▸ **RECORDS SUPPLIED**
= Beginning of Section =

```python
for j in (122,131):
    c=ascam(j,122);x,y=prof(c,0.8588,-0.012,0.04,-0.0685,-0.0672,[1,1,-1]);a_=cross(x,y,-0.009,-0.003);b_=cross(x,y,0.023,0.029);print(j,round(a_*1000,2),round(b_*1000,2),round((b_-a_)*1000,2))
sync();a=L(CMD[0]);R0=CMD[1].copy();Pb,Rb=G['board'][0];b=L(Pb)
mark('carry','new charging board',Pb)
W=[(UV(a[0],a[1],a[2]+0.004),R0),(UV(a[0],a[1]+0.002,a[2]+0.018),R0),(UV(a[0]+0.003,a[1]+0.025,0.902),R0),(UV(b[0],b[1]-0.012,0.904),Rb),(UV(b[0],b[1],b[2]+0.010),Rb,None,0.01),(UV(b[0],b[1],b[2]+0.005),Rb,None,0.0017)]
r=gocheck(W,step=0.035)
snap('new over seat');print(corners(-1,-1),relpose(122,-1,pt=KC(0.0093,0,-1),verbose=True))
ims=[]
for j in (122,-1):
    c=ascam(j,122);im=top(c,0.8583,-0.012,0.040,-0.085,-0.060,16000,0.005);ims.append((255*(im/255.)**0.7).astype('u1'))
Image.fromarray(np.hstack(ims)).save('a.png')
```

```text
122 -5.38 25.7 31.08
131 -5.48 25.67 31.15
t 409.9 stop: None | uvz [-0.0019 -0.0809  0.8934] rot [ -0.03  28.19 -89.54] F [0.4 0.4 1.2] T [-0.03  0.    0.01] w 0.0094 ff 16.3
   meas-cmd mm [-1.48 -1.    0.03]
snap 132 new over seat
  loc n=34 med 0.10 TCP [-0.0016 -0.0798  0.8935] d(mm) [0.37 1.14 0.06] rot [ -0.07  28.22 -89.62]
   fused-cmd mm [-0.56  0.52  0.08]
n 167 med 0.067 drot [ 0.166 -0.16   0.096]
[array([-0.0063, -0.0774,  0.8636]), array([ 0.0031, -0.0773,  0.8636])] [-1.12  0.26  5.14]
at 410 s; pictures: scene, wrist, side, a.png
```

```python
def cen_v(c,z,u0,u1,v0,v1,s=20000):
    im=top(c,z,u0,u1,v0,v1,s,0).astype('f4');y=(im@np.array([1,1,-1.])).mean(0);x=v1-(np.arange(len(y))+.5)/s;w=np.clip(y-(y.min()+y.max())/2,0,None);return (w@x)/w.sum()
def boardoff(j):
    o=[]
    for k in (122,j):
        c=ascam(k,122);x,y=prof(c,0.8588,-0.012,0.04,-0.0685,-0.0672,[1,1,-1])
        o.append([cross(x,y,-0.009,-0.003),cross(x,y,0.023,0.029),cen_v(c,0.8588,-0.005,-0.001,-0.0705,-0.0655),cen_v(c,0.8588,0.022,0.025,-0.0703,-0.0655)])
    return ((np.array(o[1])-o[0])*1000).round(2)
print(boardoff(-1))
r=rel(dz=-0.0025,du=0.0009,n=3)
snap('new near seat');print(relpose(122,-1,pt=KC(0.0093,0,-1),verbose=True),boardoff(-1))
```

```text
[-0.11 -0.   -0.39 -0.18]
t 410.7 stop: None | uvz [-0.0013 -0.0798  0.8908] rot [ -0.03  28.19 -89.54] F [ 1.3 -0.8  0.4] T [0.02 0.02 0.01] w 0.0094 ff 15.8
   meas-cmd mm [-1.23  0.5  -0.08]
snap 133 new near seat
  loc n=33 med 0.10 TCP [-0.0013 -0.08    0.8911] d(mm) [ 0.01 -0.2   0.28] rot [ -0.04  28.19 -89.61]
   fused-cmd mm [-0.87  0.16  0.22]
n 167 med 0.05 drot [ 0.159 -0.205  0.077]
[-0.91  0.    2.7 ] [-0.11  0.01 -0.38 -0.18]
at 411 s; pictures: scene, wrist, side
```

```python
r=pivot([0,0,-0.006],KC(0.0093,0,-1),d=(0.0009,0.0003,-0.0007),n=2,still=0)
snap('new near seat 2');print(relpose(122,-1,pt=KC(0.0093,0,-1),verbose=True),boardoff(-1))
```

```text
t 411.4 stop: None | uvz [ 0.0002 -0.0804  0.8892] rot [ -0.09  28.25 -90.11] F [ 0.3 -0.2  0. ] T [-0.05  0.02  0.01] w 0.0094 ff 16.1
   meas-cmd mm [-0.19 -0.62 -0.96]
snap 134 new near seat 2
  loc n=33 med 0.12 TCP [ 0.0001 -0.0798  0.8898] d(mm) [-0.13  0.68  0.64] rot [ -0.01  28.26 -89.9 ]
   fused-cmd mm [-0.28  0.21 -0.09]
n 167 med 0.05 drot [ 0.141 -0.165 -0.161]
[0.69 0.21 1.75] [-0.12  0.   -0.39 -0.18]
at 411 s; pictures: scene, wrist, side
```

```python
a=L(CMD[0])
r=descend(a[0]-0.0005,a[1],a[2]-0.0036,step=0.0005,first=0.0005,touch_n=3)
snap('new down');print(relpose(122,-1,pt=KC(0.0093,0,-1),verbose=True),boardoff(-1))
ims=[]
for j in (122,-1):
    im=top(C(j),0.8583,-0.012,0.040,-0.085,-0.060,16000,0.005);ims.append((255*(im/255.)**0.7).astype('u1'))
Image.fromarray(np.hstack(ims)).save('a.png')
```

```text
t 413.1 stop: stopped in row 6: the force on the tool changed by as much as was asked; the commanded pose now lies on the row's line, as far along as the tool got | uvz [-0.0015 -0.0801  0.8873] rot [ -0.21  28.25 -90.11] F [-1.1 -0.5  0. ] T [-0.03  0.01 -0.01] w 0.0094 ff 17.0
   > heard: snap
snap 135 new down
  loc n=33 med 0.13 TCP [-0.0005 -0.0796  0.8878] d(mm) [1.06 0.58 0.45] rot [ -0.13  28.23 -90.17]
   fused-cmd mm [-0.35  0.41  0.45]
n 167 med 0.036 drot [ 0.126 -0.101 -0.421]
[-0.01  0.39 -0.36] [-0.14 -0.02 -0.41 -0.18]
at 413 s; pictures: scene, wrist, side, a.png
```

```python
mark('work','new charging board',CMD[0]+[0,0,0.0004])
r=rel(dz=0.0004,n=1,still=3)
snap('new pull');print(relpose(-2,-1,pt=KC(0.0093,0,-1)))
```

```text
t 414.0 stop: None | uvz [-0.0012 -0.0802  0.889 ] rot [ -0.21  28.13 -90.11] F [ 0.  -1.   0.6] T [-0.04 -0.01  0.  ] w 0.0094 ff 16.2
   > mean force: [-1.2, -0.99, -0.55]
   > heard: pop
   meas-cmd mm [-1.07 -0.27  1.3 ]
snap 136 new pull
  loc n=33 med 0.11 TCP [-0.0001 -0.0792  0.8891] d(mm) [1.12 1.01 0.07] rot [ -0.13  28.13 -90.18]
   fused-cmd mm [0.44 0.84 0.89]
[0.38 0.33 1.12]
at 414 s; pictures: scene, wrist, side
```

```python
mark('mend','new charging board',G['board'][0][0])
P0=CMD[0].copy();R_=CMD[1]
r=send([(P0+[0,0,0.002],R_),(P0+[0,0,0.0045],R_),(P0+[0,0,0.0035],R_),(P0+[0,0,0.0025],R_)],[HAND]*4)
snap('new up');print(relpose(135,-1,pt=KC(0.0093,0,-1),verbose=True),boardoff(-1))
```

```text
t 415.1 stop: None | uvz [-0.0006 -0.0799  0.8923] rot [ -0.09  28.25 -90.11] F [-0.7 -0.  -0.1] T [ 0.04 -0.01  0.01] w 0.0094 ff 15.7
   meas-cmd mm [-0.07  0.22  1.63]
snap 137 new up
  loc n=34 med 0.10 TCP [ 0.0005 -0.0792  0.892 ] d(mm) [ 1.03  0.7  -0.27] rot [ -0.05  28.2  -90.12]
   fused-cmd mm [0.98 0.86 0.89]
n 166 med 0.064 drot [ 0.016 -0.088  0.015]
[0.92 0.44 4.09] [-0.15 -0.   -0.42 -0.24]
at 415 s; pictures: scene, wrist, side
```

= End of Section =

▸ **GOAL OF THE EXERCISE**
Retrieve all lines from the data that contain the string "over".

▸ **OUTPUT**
snap('new over seat');print(corners(-1,-1),relpose(122,-1,pt=KC(0.0093,0,-1),verbose=True))
snap 132 new over seat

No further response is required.